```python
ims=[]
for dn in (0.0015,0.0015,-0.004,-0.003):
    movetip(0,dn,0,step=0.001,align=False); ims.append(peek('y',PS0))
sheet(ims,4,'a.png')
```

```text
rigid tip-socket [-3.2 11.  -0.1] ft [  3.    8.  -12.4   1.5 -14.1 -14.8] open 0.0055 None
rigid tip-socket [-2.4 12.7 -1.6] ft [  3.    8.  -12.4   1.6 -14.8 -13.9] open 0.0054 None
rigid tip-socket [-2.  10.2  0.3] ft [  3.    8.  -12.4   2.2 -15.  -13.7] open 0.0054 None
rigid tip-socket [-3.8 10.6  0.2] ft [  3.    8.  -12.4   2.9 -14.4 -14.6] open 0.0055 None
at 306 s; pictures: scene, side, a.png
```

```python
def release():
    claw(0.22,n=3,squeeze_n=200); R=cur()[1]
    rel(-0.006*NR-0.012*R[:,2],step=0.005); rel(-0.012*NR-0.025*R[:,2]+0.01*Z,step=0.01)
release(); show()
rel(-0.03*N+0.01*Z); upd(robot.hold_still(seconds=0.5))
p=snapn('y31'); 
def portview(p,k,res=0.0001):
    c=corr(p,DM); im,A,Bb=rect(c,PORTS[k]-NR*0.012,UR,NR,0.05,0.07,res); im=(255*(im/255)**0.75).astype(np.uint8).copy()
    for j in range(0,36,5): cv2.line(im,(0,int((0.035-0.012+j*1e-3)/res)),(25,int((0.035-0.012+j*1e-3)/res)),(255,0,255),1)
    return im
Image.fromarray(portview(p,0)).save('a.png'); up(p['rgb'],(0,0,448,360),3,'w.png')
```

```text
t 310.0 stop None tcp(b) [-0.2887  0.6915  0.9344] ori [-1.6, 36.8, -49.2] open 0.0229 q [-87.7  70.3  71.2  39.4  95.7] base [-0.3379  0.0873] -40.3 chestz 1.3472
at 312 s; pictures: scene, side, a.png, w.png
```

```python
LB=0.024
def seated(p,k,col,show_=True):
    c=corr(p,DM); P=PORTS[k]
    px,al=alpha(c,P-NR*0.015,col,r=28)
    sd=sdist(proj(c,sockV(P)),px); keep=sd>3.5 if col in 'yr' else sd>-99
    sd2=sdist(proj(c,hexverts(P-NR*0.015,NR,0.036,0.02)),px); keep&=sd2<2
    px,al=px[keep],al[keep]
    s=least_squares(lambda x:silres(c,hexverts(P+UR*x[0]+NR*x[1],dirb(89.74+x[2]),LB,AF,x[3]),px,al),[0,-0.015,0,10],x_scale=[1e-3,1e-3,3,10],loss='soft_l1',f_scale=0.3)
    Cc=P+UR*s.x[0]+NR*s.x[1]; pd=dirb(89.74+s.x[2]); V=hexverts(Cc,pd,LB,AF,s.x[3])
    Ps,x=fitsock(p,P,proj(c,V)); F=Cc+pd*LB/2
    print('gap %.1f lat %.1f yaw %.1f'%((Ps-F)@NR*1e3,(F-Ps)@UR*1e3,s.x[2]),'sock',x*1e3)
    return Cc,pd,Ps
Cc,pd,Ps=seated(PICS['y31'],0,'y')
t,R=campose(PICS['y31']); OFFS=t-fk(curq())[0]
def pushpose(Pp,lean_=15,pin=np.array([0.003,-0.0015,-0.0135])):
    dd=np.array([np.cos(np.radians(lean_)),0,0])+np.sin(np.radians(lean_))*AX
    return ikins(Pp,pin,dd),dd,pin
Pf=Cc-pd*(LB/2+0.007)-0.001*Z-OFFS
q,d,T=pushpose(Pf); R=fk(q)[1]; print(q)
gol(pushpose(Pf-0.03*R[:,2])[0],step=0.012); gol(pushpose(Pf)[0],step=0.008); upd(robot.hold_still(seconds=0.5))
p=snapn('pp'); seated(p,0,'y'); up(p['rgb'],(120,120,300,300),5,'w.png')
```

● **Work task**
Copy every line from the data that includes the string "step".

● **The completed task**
    movetip(0,dn,0,step=0.001,align=False); ims.append(peek('y',PS0))
    rel(-0.006*NR-0.012*R[:,2],step=0.005); rel(-0.012*NR-0.025*R[:,2]+0.01*Z,step=0.01)
gol(pushpose(Pf-0.03*R[:,2])[0],step=0.012); gol(pushpose(Pf)[0],step=0.008); upd(robot.hold_still(seconds=0.5))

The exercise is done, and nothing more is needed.